The Red Shoes is my favorite, but I also love The Life and Death of Colonel Blimp, I Know Where I'm Going and Black Narcissus. In I Know Where I'm Going, I especially love the dance hall sequence. So many dance movies these days fail to show us the feet. I was watching You Got Served (or maybe it was Drum Line), thinking "did these guys never see a Powell & Pressburger movie? They should know, you always gotta start with the feet." I don't know how exactly they did it, but they had a way of filming crowds and collective motion that really puts you there in the middle of things. Look at the beginning of the Red Shoes.

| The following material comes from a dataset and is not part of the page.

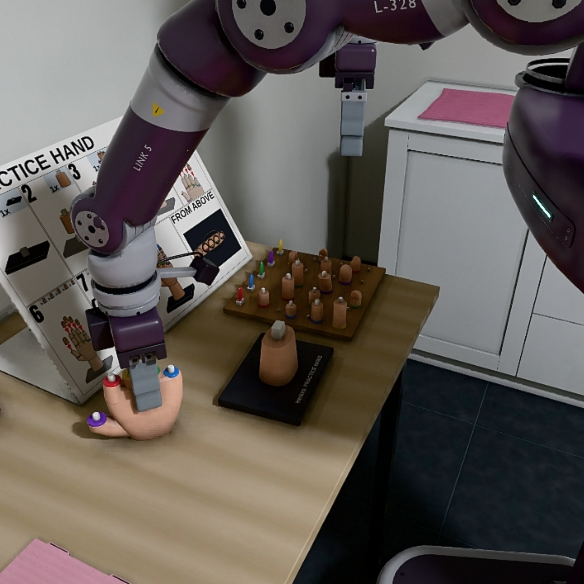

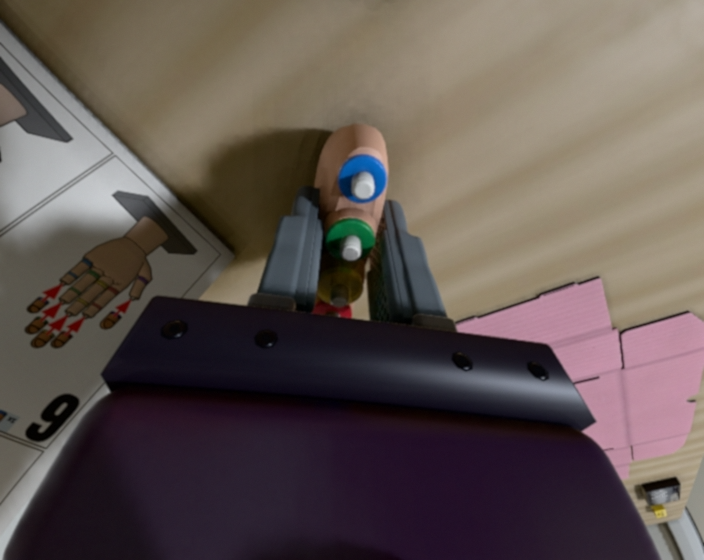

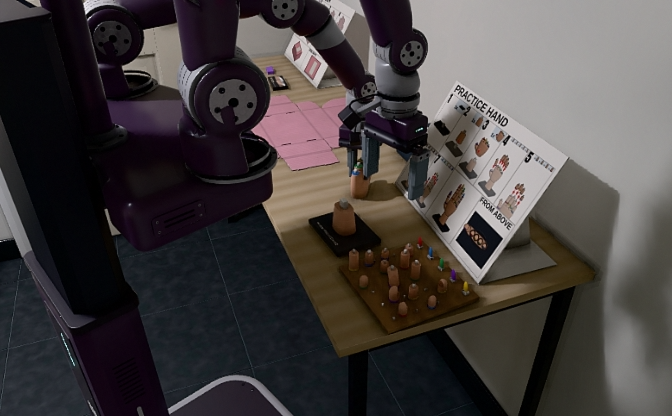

And speaking of the subjective camera, there's that bit where the camera twirls in place of Moira Shearer, just stopping long enough to capture a face in the audience.

Sweet.



The People's Republic of Clogher
Powell is just about on the same level as Hitchcock and David Lean for me.
I'd put him above both.

I love Powell's (& Pressburger's; not seen many of his early ones, to be honest) films. True visionaries in that new-fangled medium called 'colour'. With a 'u'.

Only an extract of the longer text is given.